Изменить стиль страницы

И всё же зарубка в памяти осталась — «Саблин». Не забылось это имя и на флоте. Время от времени оно всплывало в досужих разговорах, в узком и доверительном кругу, оно обрастало подробностями, вероятными и невероятными, и с каждым годом «эпохи застоя» произносилось со всё более сочувственными нотками. При этом все знали, что Саблин расстрелян, экипаж расформирован, корабль сослан в моря, от Балтики весьма отдалённые, и толковать на эту тему весьма не рекомендуется.

Я вглядываюсь в старое фото: иллюминированные корабли стоят друг за другом в парадном строю; сквозь вечернюю мглу проступают силуэты башен Старой Риги. Снимок сделан 7 ноября 1975 года… Головным стоит как новейший и наисовременнейший большой противолодочный корабль Балтийского флота «Сторожевой». Своё имя он унаследовал ещё от порт-артурского миноносца, которым блестяще командовал будущий адмирал Непенин, последний командующий дореволюционным Балтийским флотом…

Я всматриваюсь в силуэт «Сторожевого» так долго, что корабль начинает чуть покачиваться на даугавской волне и стоп-кадр оживает, будто пущенная кинолента.

Глава вторая

ШЕСТЬ ВИСЯЧИХ ЗАМКОВ

Октябрь 1975 года. В тот пасмурный день покупатели посудохозяйственного магазина в Калининграде недовольно толкали высокого офицера в чёрной флотской шинели, застывшего над прилавочной витриной. Чего тут думать-то?! Был бы выбор, а то одни висячие замки…

Знал бы кто-нибудь, для чего они понадобились этому нерешительному «кап-три». Он выбил чек на шесть висячих замков и уложил их на дно чёрного «дипломата».

Он решился…

Это был первый практический шаг к тому, что обдумывалось, взвешивалось, решалось все последние годы…

8 ноября 1975 года.

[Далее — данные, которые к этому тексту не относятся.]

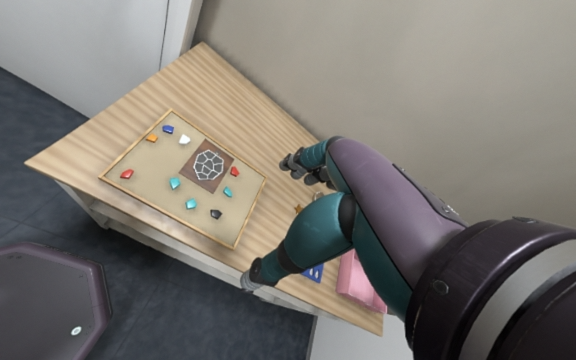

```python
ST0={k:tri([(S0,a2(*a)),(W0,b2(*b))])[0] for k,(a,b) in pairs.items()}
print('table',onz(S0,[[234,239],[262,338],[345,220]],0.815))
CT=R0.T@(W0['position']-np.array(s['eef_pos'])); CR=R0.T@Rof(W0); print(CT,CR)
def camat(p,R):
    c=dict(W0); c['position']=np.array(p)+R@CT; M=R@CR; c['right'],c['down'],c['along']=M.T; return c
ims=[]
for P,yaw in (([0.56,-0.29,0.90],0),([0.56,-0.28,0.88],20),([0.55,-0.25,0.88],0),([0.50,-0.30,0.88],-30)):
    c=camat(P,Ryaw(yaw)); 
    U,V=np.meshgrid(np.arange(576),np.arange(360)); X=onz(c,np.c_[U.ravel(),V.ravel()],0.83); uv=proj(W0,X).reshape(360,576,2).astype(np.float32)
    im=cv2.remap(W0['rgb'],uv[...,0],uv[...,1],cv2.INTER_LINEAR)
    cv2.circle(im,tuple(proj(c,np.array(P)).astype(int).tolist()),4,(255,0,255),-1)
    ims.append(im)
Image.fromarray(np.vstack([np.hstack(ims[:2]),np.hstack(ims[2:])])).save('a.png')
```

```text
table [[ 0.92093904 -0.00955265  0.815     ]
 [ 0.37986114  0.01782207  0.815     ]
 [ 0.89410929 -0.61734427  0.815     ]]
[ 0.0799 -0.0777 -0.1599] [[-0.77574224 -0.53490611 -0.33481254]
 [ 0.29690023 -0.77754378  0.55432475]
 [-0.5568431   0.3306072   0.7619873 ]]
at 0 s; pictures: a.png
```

ВПК «Сторожевой».

Из показаний командира ВПК «Сторожевой» капитана 1-го ранга А. Потульного на закрытом судебном заседании Военной коллегии Верховного суда СССР:

«Утром 8 ноября 1975 года Саблин мне предложил погулять по городу, но я отказался. В 19 часов я находился в своей каюте, зашёл Саблин и предложил мне пройти во 2-й пост РТС (выгородка гидроакустиков. — И.Ч.). Это на 2-й платформе в носу корабля. Я подумал, что, возможно, там пьянствуют матросы (Это случалось не однажды. — Примеч. генерал-майора юстиции А. Борискина), и решил пойти. Я шёл впереди, а Саблин за мной…»

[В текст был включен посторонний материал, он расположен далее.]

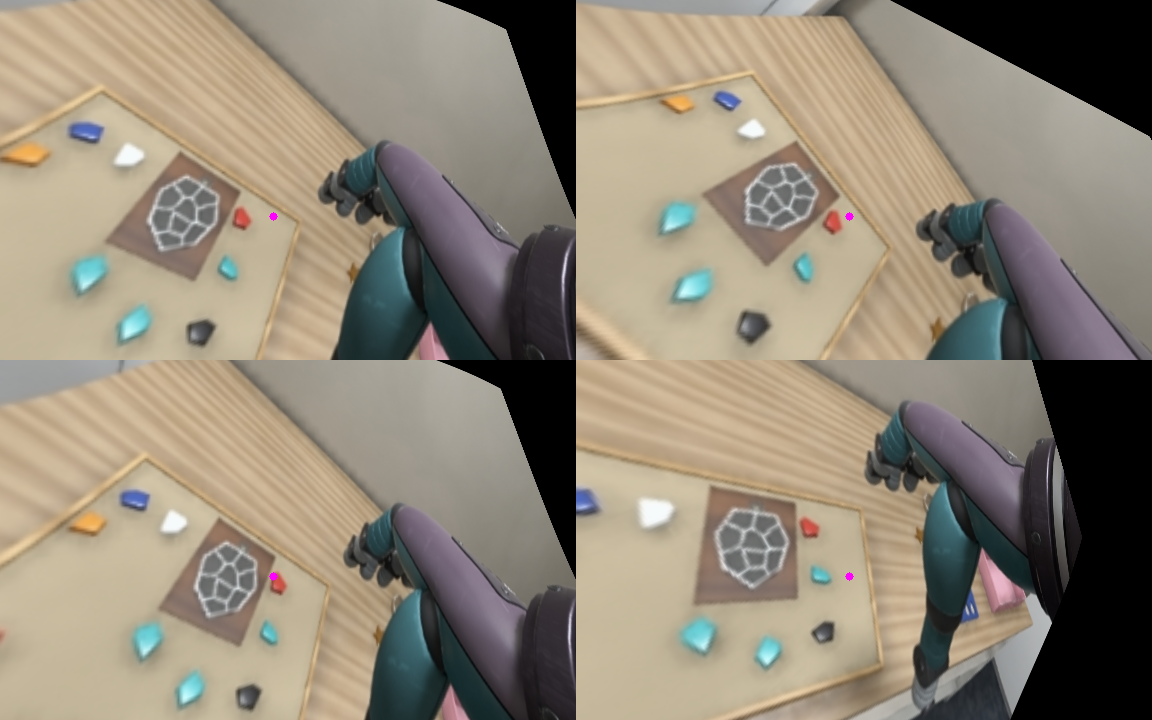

В Ленинграде (тогда ещё Ленинграде) я позвонил Анатолию Васильевичу Потульному на работу без особой надежды на то, что он согласится встретиться и рассказать о самом страшном дне своей жизни. Но он согласился. Мы договорились узнать друг друга у входа в Дом журналиста, что на Невском проспекте.

Честно говоря, я ожидал увидеть эдакого заскорузлого службиста, который разразится потоком брани по адресу Саблина, оставившего в его судьбе столь тяжкий след: Потульный после ноябрьского ЧП уже никогда больше не взошёл на мостик корабля, был понижен в звании, исключён из партии (правда, после восстановлен, но какой ценой…).

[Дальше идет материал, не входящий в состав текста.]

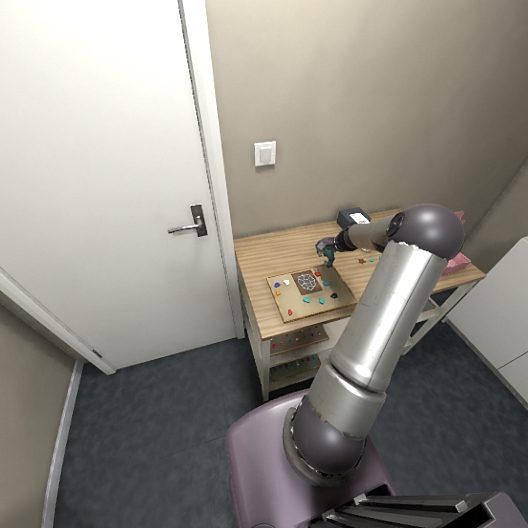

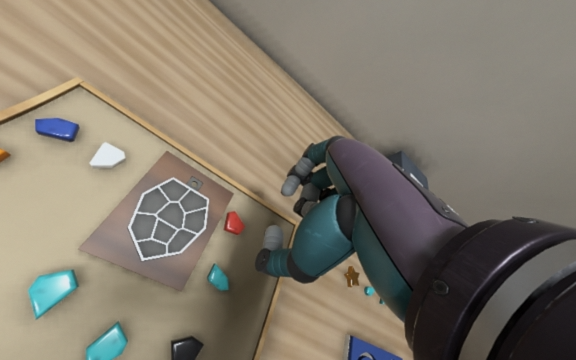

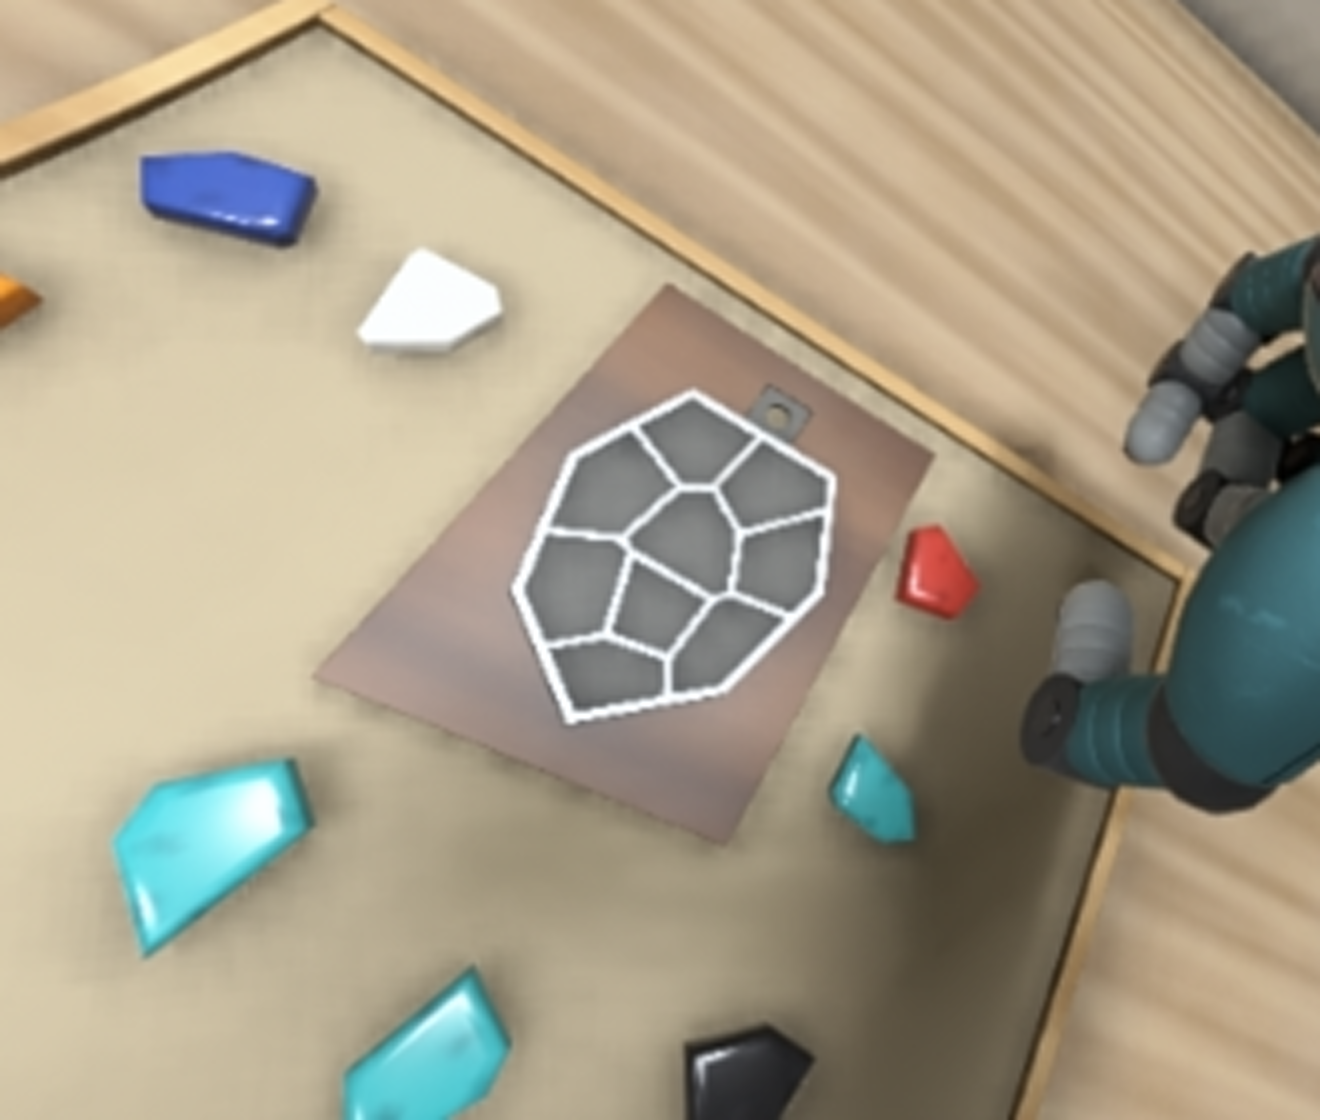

Меня встретил подтянутый, худощавый, очень сдержанный ленинградец, по лицу которого, несмотря на всю его выдержку, пробежала нервическая волна, едва мы заговорили о «Сторожевом». Во всём остальном он прекрасно владел собой, и только время от времени лицо его трогала мучительная гримаса, которую он тут же сгонял.

Мы сидели за столиком в домжуровском ресторанчике, походившем своим разухабистым весельем на портовый кабачок. Совместная трапеза и традиционный перебор общих флотских знакомых несколько сгладили насторожённость, и Потульный стал рассказывать… Гремел ресторанный оркестр, извивались пары в сигаретном дыму… Порой ему приходилось почти что кричать. Но никто, кроме меня, расслышать его не мог…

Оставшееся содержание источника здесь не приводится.